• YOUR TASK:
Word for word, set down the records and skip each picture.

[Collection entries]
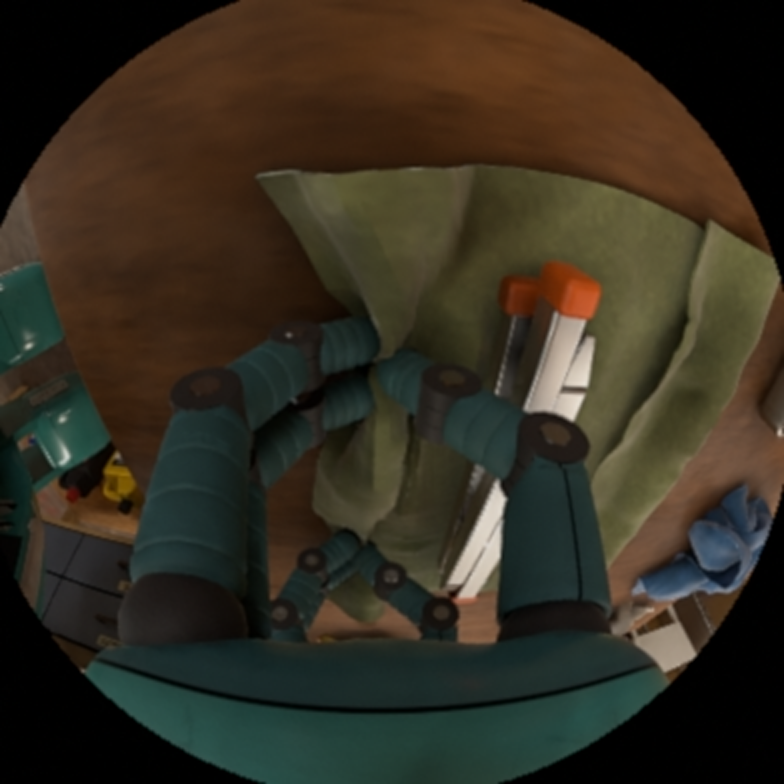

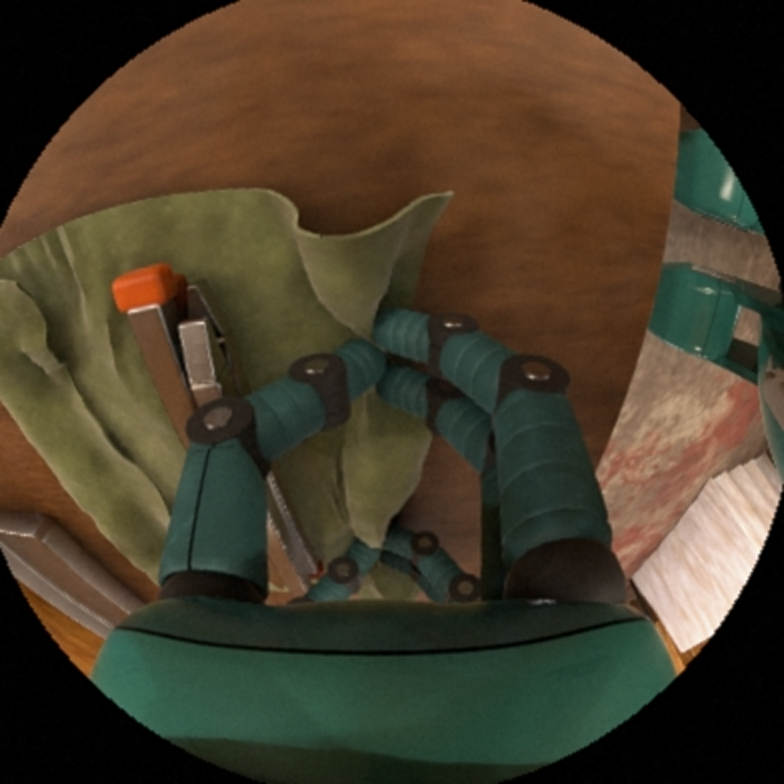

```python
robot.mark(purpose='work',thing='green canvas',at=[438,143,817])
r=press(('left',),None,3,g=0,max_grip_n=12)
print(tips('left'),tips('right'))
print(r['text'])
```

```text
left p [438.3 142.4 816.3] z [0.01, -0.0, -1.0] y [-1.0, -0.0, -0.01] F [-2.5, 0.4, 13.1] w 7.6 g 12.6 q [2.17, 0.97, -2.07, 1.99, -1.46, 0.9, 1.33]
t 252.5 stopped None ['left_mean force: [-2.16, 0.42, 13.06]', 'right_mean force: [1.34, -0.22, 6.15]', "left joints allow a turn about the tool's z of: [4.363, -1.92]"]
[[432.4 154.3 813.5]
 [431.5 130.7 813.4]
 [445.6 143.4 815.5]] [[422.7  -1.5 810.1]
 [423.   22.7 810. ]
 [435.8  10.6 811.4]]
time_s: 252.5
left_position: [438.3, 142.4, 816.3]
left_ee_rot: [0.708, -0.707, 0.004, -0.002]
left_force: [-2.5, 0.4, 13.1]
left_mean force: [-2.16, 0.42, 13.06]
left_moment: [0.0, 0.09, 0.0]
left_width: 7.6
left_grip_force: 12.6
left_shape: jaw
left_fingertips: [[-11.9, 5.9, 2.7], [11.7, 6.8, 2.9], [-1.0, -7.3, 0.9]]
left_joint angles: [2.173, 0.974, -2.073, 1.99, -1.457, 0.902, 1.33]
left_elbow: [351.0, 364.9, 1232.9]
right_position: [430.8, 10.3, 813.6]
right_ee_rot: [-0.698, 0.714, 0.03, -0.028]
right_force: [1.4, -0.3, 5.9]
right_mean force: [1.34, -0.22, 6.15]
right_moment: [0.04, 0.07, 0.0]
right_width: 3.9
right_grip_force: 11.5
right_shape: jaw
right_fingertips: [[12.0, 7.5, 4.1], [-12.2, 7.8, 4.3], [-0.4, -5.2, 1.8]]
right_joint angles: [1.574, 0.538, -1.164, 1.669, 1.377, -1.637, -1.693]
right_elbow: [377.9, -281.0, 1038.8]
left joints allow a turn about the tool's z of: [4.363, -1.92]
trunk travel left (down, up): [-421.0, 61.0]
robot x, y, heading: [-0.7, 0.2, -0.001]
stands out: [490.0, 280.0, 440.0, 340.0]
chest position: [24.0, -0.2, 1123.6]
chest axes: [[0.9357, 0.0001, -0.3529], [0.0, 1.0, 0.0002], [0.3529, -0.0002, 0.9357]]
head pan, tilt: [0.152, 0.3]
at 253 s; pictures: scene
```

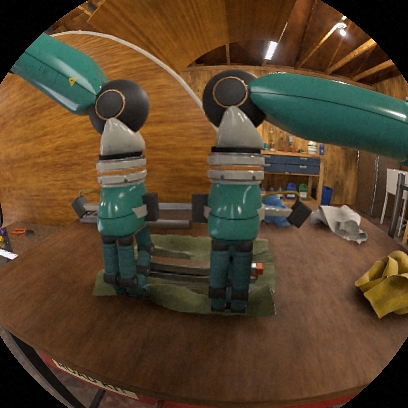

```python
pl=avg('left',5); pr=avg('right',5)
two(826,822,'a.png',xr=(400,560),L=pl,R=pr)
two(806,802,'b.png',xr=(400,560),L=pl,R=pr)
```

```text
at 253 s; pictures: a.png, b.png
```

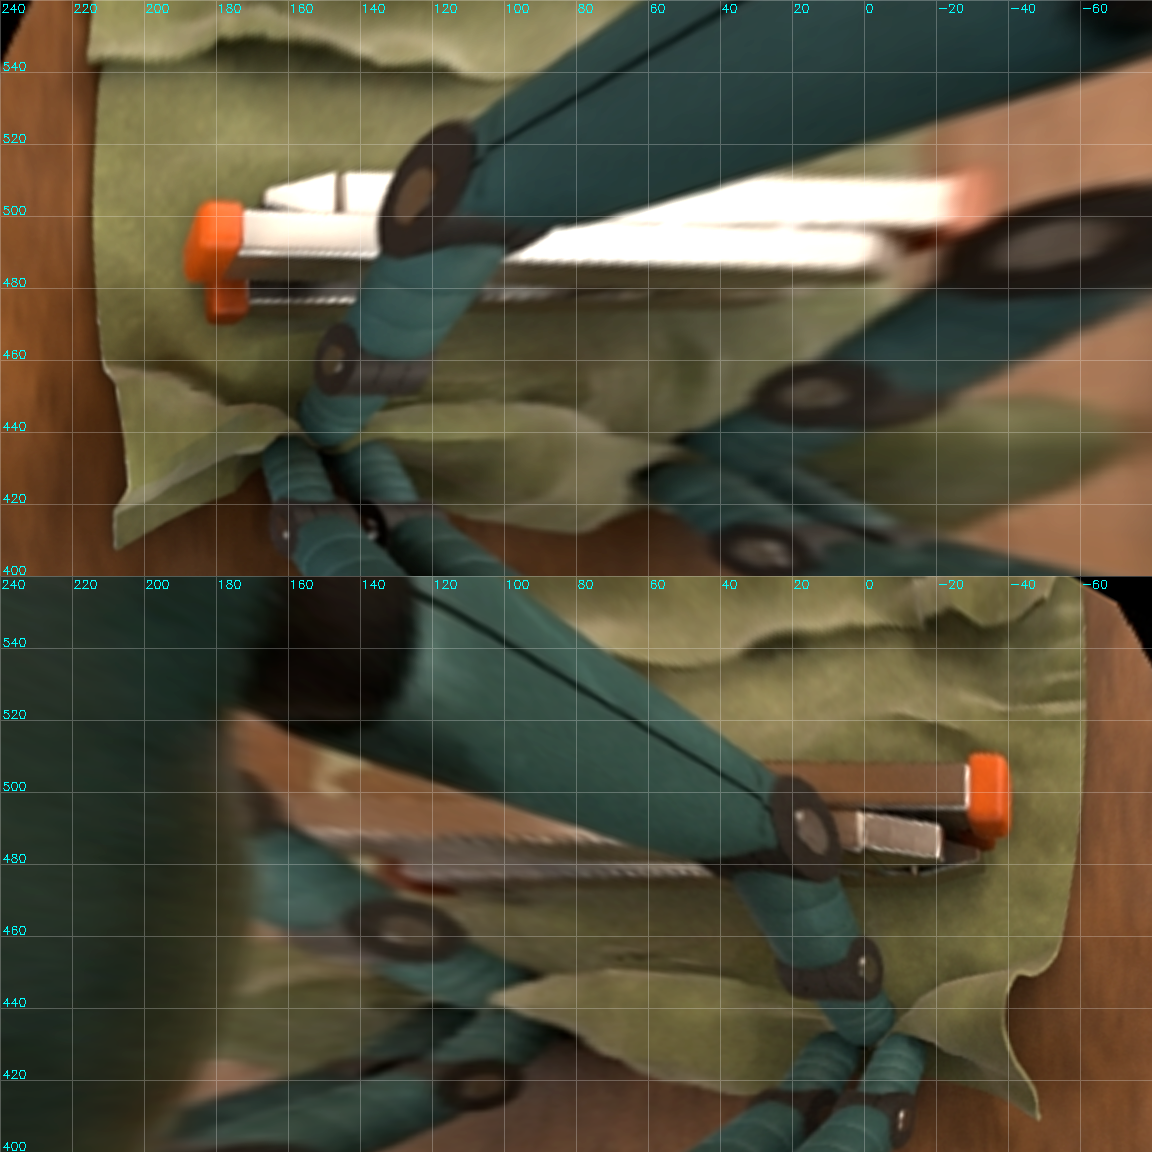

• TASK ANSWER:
```python
robot.mark(purpose='work',thing='green canvas',at=[438,143,817])
r=press(('left',),None,3,g=0,max_grip_n=12)
print(tips('left'),tips('right'))
print(r['text'])
```

```text
left p [438.3 142.4 816.3] z [0.01, -0.0, -1.0] y [-1.0, -0.0, -0.01] F [-2.5, 0.4, 13.1] w 7.6 g 12.6 q [2.17, 0.97, -2.07, 1.99, -1.46, 0.9, 1.33]
t 252.5 stopped None ['left_mean force: [-2.16, 0.42, 13.06]', 'right_mean force: [1.34, -0.22, 6.15]', "left joints allow a turn about the tool's z of: [4.363, -1.92]"]
[[432.4 154.3 813.5]
 [431.5 130.7 813.4]
 [445.6 143.4 815.5]] [[422.7  -1.5 810.1]
 [423.   22.7 810. ]
 [435.8  10.6 811.4]]
time_s: 252.5
left_position: [438.3, 142.4, 816.3]
left_ee_rot: [0.708, -0.707, 0.004, -0.002]
left_force: [-2.5, 0.4, 13.1]
left_mean force: [-2.16, 0.42, 13.06]
left_moment: [0.0, 0.09, 0.0]
left_width: 7.6
left_grip_force: 12.6
left_shape: jaw
left_fingertips: [[-11.9, 5.9, 2.7], [11.7, 6.8, 2.9], [-1.0, -7.3, 0.9]]
left_joint angles: [2.173, 0.974, -2.073, 1.99, -1.457, 0.902, 1.33]
left_elbow: [351.0, 364.9, 1232.9]
right_position: [430.8, 10.3, 813.6]
right_ee_rot: [-0.698, 0.714, 0.03, -0.028]
right_force: [1.4, -0.3, 5.9]
right_mean force: [1.34, -0.22, 6.15]
right_moment: [0.04, 0.07, 0.0]
right_width: 3.9
right_grip_force: 11.5
right_shape: jaw
right_fingertips: [[12.0, 7.5, 4.1], [-12.2, 7.8, 4.3], [-0.4, -5.2, 1.8]]
right_joint angles: [1.574, 0.538, -1.164, 1.669, 1.377, -1.637, -1.693]
right_elbow: [377.9, -281.0, 1038.8]
left joints allow a turn about the tool's z of: [4.363, -1.92]
trunk travel left (down, up): [-421.0, 61.0]
robot x, y, heading: [-0.7, 0.2, -0.001]
stands out: [490.0, 280.0, 440.0, 340.0]
chest position: [24.0, -0.2, 1123.6]
chest axes: [[0.9357, 0.0001, -0.3529], [0.0, 1.0, 0.0002], [0.3529, -0.0002, 0.9357]]
head pan, tilt: [0.152, 0.3]
at 253 s; pictures: scene
```


```python
pl=avg('left',5); pr=avg('right',5)
two(826,822,'a.png',xr=(400,560),L=pl,R=pr)
two(806,802,'b.png',xr=(400,560),L=pl,R=pr)
```

```text
at 253 s; pictures: a.png, b.png
```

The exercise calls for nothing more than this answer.